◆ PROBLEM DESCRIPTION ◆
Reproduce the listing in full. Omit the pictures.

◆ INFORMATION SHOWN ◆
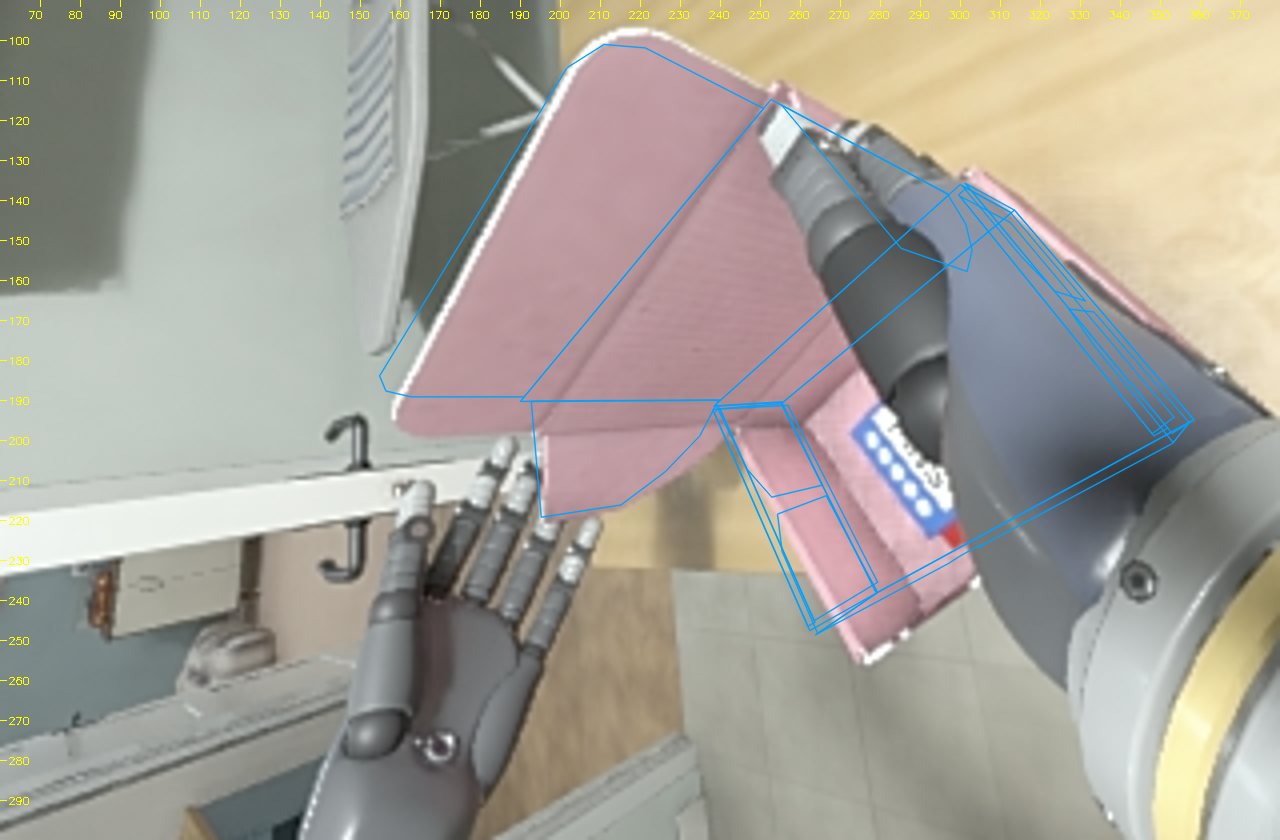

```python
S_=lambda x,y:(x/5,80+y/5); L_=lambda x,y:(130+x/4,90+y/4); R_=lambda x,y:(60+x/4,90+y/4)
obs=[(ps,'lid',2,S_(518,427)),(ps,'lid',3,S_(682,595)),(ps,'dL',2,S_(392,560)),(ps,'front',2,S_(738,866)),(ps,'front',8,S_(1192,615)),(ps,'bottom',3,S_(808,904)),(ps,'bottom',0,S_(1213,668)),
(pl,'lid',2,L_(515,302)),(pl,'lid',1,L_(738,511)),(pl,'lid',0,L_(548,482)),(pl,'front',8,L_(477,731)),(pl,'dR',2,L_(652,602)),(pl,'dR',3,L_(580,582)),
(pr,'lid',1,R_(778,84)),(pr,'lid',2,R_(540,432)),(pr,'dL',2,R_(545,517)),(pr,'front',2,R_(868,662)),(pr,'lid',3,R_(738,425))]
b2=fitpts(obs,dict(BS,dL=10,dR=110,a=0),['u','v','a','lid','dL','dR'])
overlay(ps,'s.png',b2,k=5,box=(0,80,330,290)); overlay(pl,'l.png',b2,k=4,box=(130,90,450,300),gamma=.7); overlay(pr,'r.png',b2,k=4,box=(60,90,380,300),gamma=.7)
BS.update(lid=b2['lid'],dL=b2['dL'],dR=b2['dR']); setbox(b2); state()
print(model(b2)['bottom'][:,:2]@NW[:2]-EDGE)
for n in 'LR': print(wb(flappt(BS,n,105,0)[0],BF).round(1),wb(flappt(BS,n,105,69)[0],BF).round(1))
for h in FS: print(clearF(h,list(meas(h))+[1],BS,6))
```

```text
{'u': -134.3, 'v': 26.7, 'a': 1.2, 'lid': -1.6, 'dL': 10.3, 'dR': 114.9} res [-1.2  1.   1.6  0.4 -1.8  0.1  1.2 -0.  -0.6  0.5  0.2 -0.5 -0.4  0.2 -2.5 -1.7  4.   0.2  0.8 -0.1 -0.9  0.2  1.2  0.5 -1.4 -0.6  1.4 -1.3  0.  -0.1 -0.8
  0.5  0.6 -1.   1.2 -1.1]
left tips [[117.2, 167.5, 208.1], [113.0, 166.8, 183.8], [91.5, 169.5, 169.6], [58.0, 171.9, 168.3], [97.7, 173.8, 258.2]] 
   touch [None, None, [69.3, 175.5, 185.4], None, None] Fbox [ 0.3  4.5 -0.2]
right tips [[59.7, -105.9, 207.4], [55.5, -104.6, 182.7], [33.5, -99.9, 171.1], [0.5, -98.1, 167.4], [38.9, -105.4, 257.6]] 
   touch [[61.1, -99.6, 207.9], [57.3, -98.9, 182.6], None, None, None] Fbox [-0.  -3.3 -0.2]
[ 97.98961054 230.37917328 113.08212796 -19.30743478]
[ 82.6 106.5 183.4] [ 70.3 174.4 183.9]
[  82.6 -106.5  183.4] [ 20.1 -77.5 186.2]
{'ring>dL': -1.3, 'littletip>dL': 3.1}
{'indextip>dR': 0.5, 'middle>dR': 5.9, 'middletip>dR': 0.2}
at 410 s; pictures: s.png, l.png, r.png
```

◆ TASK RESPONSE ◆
```python
S_=lambda x,y:(x/5,80+y/5); L_=lambda x,y:(130+x/4,90+y/4); R_=lambda x,y:(60+x/4,90+y/4)
obs=[(ps,'lid',2,S_(518,427)),(ps,'lid',3,S_(682,595)),(ps,'dL',2,S_(392,560)),(ps,'front',2,S_(738,866)),(ps,'front',8,S_(1192,615)),(ps,'bottom',3,S_(808,904)),(ps,'bottom',0,S_(1213,668)),
(pl,'lid',2,L_(515,302)),(pl,'lid',1,L_(738,511)),(pl,'lid',0,L_(548,482)),(pl,'front',8,L_(477,731)),(pl,'dR',2,L_(652,602)),(pl,'dR',3,L_(580,582)),
(pr,'lid',1,R_(778,84)),(pr,'lid',2,R_(540,432)),(pr,'dL',2,R_(545,517)),(pr,'front',2,R_(868,662)),(pr,'lid',3,R_(738,425))]
b2=fitpts(obs,dict(BS,dL=10,dR=110,a=0),['u','v','a','lid','dL','dR'])
overlay(ps,'s.png',b2,k=5,box=(0,80,330,290)); overlay(pl,'l.png',b2,k=4,box=(130,90,450,300),gamma=.7); overlay(pr,'r.png',b2,k=4,box=(60,90,380,300),gamma=.7)
BS.update(lid=b2['lid'],dL=b2['dL'],dR=b2['dR']); setbox(b2); state()
print(model(b2)['bottom'][:,:2]@NW[:2]-EDGE)
for n in 'LR': print(wb(flappt(BS,n,105,0)[0],BF).round(1),wb(flappt(BS,n,105,69)[0],BF).round(1))
for h in FS: print(clearF(h,list(meas(h))+[1],BS,6))
```

```text
{'u': -134.3, 'v': 26.7, 'a': 1.2, 'lid': -1.6, 'dL': 10.3, 'dR': 114.9} res [-1.2  1.   1.6  0.4 -1.8  0.1  1.2 -0.  -0.6  0.5  0.2 -0.5 -0.4  0.2 -2.5 -1.7  4.   0.2  0.8 -0.1 -0.9  0.2  1.2  0.5 -1.4 -0.6  1.4 -1.3  0.  -0.1 -0.8
  0.5  0.6 -1.   1.2 -1.1]
left tips [[117.2, 167.5, 208.1], [113.0, 166.8, 183.8], [91.5, 169.5, 169.6], [58.0, 171.9, 168.3], [97.7, 173.8, 258.2]] 
   touch [None, None, [69.3, 175.5, 185.4], None, None] Fbox [ 0.3  4.5 -0.2]
right tips [[59.7, -105.9, 207.4], [55.5, -104.6, 182.7], [33.5, -99.9, 171.1], [0.5, -98.1, 167.4], [38.9, -105.4, 257.6]] 
   touch [[61.1, -99.6, 207.9], [57.3, -98.9, 182.6], None, None, None] Fbox [-0.  -3.3 -0.2]
[ 97.98961054 230.37917328 113.08212796 -19.30743478]
[ 82.6 106.5 183.4] [ 70.3 174.4 183.9]
[  82.6 -106.5  183.4] [ 20.1 -77.5 186.2]
{'ring>dL': -1.3, 'littletip>dL': 3.1}
{'indextip>dR': 0.5, 'middle>dR': 5.9, 'middletip>dR': 0.2}
at 410 s; pictures: s.png, l.png, r.png
```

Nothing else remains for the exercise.